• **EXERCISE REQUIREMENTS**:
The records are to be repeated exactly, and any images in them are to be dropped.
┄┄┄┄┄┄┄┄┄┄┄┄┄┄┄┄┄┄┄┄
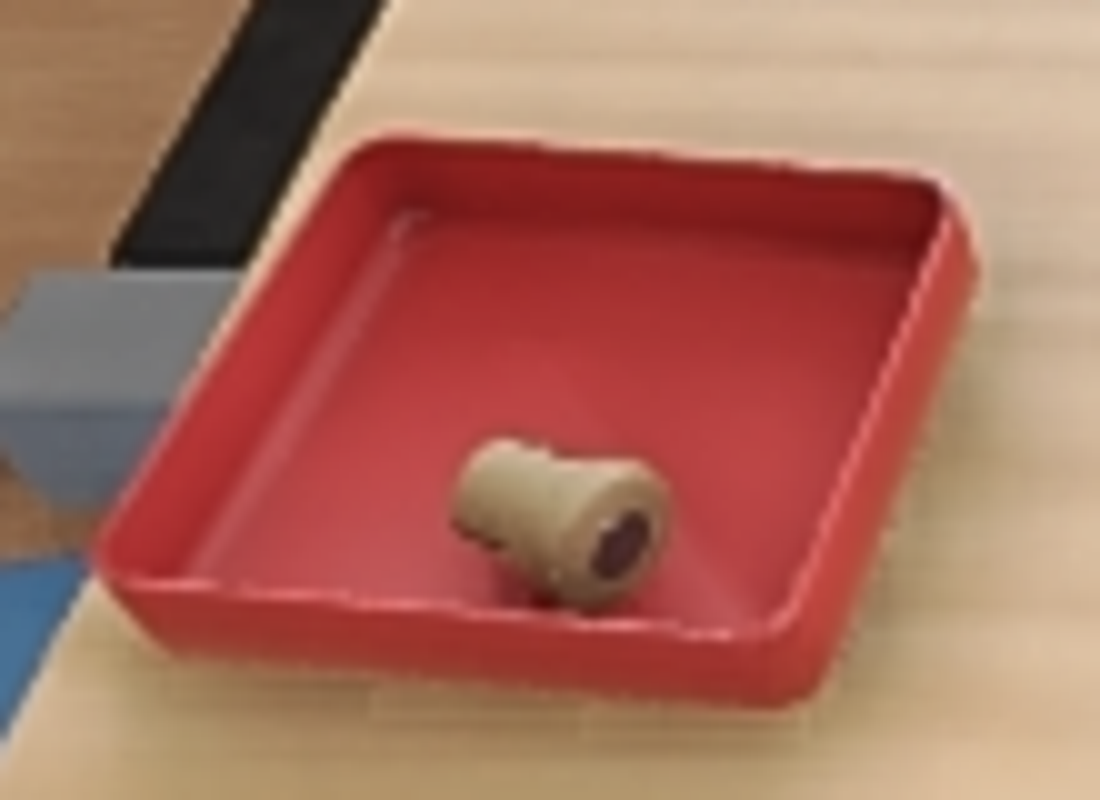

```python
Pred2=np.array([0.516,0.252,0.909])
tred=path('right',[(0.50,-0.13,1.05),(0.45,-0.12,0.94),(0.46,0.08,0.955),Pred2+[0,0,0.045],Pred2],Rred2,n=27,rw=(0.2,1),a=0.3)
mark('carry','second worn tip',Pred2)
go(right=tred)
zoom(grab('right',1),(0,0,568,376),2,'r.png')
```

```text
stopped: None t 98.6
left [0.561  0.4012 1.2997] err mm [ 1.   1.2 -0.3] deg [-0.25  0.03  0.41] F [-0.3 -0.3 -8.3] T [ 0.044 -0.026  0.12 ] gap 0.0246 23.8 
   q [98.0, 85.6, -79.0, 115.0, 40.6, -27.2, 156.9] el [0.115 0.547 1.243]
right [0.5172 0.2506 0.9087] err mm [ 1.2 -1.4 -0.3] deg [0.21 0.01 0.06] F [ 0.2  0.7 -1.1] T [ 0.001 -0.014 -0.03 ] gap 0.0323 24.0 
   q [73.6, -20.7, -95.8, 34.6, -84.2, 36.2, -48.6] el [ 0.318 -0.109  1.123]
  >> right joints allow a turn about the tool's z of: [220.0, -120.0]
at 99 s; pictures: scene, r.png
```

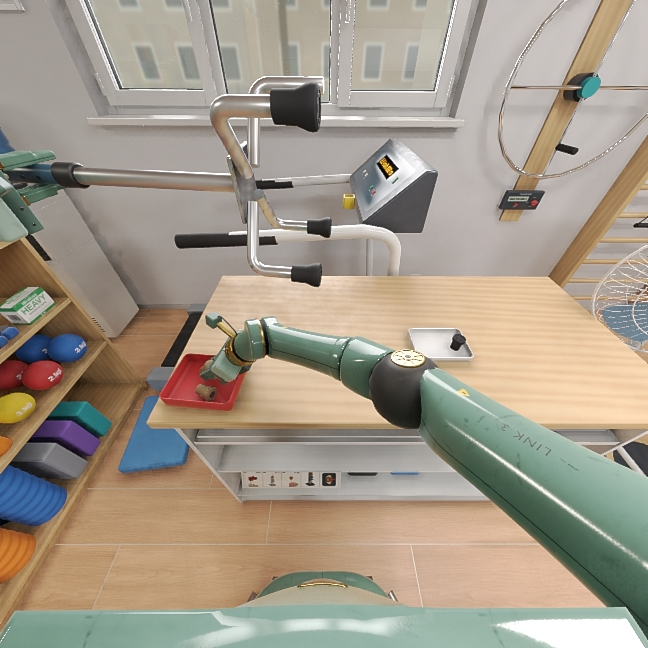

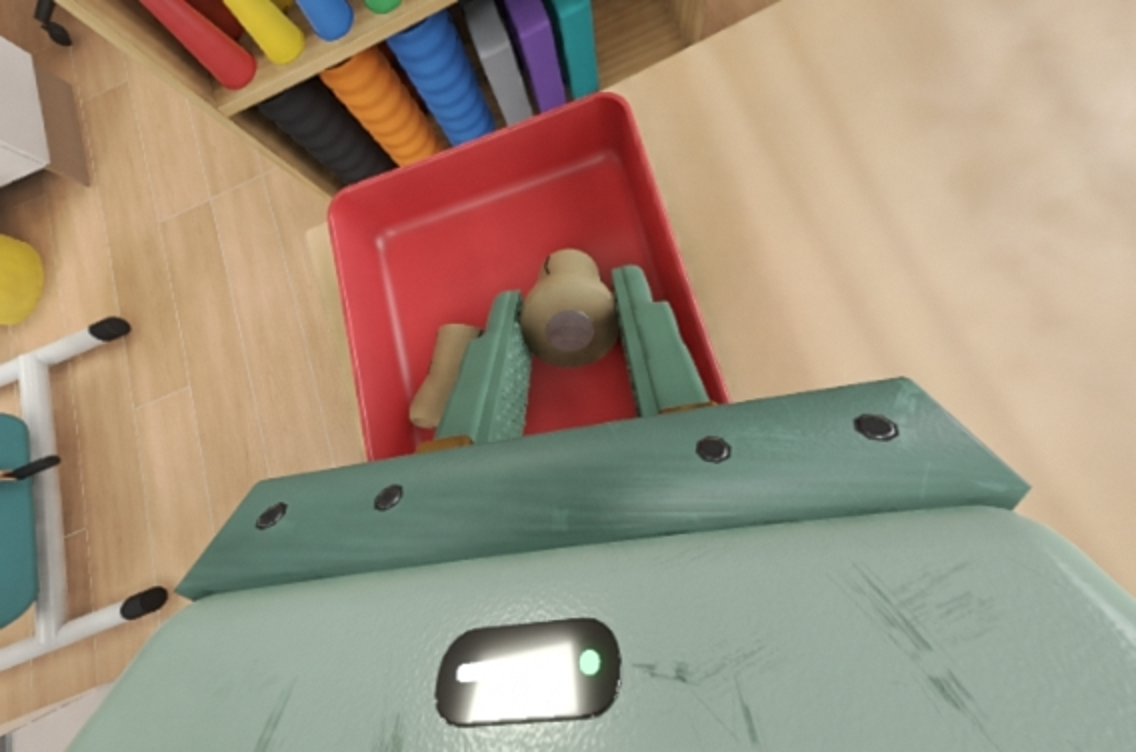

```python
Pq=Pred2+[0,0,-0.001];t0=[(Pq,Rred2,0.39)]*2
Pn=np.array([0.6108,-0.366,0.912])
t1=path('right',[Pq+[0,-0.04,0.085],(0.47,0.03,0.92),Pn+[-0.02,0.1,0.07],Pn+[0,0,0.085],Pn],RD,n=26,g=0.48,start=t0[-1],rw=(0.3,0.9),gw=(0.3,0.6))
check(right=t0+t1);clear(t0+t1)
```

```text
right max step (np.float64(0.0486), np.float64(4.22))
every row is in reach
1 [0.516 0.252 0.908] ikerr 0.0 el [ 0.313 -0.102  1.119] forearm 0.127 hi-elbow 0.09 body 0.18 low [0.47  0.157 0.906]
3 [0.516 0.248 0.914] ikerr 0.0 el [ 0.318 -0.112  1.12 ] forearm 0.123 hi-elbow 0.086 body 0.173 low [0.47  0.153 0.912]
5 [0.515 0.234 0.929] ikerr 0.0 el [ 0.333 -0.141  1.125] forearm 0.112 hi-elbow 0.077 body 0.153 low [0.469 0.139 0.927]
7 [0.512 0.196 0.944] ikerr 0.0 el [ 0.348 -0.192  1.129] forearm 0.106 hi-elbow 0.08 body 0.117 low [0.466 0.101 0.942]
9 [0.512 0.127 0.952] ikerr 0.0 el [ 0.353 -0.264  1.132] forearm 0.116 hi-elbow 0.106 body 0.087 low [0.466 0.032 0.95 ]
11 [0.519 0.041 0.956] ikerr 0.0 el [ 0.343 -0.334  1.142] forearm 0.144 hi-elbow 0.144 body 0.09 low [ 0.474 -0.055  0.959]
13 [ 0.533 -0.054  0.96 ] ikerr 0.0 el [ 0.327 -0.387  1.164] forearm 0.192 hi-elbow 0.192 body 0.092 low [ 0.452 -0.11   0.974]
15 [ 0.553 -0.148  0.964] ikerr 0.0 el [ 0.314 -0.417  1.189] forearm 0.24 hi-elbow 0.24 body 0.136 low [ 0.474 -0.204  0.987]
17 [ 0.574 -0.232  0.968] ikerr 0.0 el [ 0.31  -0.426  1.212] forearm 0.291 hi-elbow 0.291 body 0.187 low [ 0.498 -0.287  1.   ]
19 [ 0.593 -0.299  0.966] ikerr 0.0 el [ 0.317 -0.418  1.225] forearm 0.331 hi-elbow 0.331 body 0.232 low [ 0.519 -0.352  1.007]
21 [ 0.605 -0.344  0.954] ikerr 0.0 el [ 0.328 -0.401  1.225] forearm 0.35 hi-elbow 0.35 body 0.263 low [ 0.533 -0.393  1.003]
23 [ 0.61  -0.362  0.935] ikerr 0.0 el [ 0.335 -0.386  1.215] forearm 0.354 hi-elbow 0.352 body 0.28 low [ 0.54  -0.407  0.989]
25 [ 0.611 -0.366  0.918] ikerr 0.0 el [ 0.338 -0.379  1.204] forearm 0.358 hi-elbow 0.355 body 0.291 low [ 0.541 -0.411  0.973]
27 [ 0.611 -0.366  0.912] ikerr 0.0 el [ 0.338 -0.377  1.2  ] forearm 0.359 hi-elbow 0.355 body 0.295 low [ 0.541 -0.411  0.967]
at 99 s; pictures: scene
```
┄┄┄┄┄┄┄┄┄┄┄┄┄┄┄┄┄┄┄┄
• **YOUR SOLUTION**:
```python
Pred2=np.array([0.516,0.252,0.909])
tred=path('right',[(0.50,-0.13,1.05),(0.45,-0.12,0.94),(0.46,0.08,0.955),Pred2+[0,0,0.045],Pred2],Rred2,n=27,rw=(0.2,1),a=0.3)
mark('carry','second worn tip',Pred2)
go(right=tred)
zoom(grab('right',1),(0,0,568,376),2,'r.png')
```

```text
stopped: None t 98.6
left [0.561  0.4012 1.2997] err mm [ 1.   1.2 -0.3] deg [-0.25  0.03  0.41] F [-0.3 -0.3 -8.3] T [ 0.044 -0.026  0.12 ] gap 0.0246 23.8 
   q [98.0, 85.6, -79.0, 115.0, 40.6, -27.2, 156.9] el [0.115 0.547 1.243]
right [0.5172 0.2506 0.9087] err mm [ 1.2 -1.4 -0.3] deg [0.21 0.01 0.06] F [ 0.2  0.7 -1.1] T [ 0.001 -0.014 -0.03 ] gap 0.0323 24.0 
   q [73.6, -20.7, -95.8, 34.6, -84.2, 36.2, -48.6] el [ 0.318 -0.109  1.123]
  >> right joints allow a turn about the tool's z of: [220.0, -120.0]
at 99 s; pictures: scene, r.png
```



```python
Pq=Pred2+[0,0,-0.001];t0=[(Pq,Rred2,0.39)]*2
Pn=np.array([0.6108,-0.366,0.912])
t1=path('right',[Pq+[0,-0.04,0.085],(0.47,0.03,0.92),Pn+[-0.02,0.1,0.07],Pn+[0,0,0.085],Pn],RD,n=26,g=0.48,start=t0[-1],rw=(0.3,0.9),gw=(0.3,0.6))
check(right=t0+t1);clear(t0+t1)
```

```text
right max step (np.float64(0.0486), np.float64(4.22))
every row is in reach
1 [0.516 0.252 0.908] ikerr 0.0 el [ 0.313 -0.102  1.119] forearm 0.127 hi-elbow 0.09 body 0.18 low [0.47  0.157 0.906]
3 [0.516 0.248 0.914] ikerr 0.0 el [ 0.318 -0.112  1.12 ] forearm 0.123 hi-elbow 0.086 body 0.173 low [0.47  0.153 0.912]
5 [0.515 0.234 0.929] ikerr 0.0 el [ 0.333 -0.141  1.125] forearm 0.112 hi-elbow 0.077 body 0.153 low [0.469 0.139 0.927]
7 [0.512 0.196 0.944] ikerr 0.0 el [ 0.348 -0.192  1.129] forearm 0.106 hi-elbow 0.08 body 0.117 low [0.466 0.101 0.942]
9 [0.512 0.127 0.952] ikerr 0.0 el [ 0.353 -0.264  1.132] forearm 0.116 hi-elbow 0.106 body 0.087 low [0.466 0.032 0.95 ]
11 [0.519 0.041 0.956] ikerr 0.0 el [ 0.343 -0.334  1.142] forearm 0.144 hi-elbow 0.144 body 0.09 low [ 0.474 -0.055  0.959]
13 [ 0.533 -0.054  0.96 ] ikerr 0.0 el [ 0.327 -0.387  1.164] forearm 0.192 hi-elbow 0.192 body 0.092 low [ 0.452 -0.11   0.974]
15 [ 0.553 -0.148  0.964] ikerr 0.0 el [ 0.314 -0.417  1.189] forearm 0.24 hi-elbow 0.24 body 0.136 low [ 0.474 -0.204  0.987]
17 [ 0.574 -0.232  0.968] ikerr 0.0 el [ 0.31  -0.426  1.212] forearm 0.291 hi-elbow 0.291 body 0.187 low [ 0.498 -0.287  1.   ]
19 [ 0.593 -0.299  0.966] ikerr 0.0 el [ 0.317 -0.418  1.225] forearm 0.331 hi-elbow 0.331 body 0.232 low [ 0.519 -0.352  1.007]
21 [ 0.605 -0.344  0.954] ikerr 0.0 el [ 0.328 -0.401  1.225] forearm 0.35 hi-elbow 0.35 body 0.263 low [ 0.533 -0.393  1.003]
23 [ 0.61  -0.362  0.935] ikerr 0.0 el [ 0.335 -0.386  1.215] forearm 0.354 hi-elbow 0.352 body 0.28 low [ 0.54  -0.407  0.989]
25 [ 0.611 -0.366  0.918] ikerr 0.0 el [ 0.338 -0.379  1.204] forearm 0.358 hi-elbow 0.355 body 0.291 low [ 0.541 -0.411  0.973]
27 [ 0.611 -0.366  0.912] ikerr 0.0 el [ 0.338 -0.377  1.2  ] forearm 0.359 hi-elbow 0.355 body 0.295 low [ 0.541 -0.411  0.967]
at 99 s; pictures: scene
```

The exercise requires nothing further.